His restaurant ‘family’
Howard has been married to his wife, Ari, for almost nine years, many of them spent working together at McCabe’s. When it closed, she opened her own restaurant, Streetcar520, turning the Irish pub into an upscale, urban eatery.
“It was good timing for Ari and I to have separate responsibilities in different places,” he said. “We both work hard and have long hours, but we make time for date nights and time together.”
His longtime friends have nothing but the highest regards for Howard, who is a leader in the restaurant industry and active in the Pikes Peak Chapter of the Colorado Restaurant Association.
“Working with him over the years, I’ve found him to be very professional and knowledgeable,” said Franco Pisani, a past president of the association’s Pikes Peak chapter and a longtime friend of Howard. What he likes most about him is “his demeanor, the way he treats people. He is a mover and shaker, a teacher, mentor and a valued friend.”
Pisani especially likes his qualities as a leader.
“He de-escalates a situation in a calm manner and has the ability to talk through and resolve issues,” he said. “People get behind him because he will work as hard as you.

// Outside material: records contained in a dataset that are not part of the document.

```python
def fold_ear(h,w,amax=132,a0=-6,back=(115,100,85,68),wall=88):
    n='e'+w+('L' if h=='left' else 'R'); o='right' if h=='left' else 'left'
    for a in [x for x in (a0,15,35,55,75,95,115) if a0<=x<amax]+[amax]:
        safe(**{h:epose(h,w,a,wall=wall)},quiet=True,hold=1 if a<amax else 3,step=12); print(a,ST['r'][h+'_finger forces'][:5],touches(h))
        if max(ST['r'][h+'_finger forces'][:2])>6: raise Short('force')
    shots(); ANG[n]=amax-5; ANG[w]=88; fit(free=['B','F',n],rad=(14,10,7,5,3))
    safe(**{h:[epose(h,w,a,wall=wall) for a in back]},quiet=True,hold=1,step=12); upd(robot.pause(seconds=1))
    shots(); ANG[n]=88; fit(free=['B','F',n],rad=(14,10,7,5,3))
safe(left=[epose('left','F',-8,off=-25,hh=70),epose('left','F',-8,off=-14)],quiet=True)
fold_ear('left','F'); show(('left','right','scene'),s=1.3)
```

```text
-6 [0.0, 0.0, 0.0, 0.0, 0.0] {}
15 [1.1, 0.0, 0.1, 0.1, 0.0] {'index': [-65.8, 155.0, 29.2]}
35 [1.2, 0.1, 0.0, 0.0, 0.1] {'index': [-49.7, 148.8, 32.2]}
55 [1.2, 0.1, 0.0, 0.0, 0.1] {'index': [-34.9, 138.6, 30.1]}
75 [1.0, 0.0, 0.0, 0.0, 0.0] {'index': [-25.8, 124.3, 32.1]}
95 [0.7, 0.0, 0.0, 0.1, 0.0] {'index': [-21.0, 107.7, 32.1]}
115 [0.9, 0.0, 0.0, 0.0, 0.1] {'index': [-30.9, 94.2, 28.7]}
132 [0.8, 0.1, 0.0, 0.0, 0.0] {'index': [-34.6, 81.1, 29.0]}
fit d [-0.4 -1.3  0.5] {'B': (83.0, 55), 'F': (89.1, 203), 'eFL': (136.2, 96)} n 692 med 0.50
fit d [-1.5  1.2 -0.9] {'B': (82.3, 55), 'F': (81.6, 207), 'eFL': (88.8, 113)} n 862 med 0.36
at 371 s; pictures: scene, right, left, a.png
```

He rolls up his sleeves and works with you.”
Tommy Taylor, kitchen manager at Slingers Smokehouse, agrees.
“Greg’s diligence to do what it takes at any moment speaks volumes to me,” Taylor said. “He will never stray to put mentally and physically everything he has into a project he has committed to. Greg will show up in the darkest hour and bring a beacon of light and motivation to the forefront.”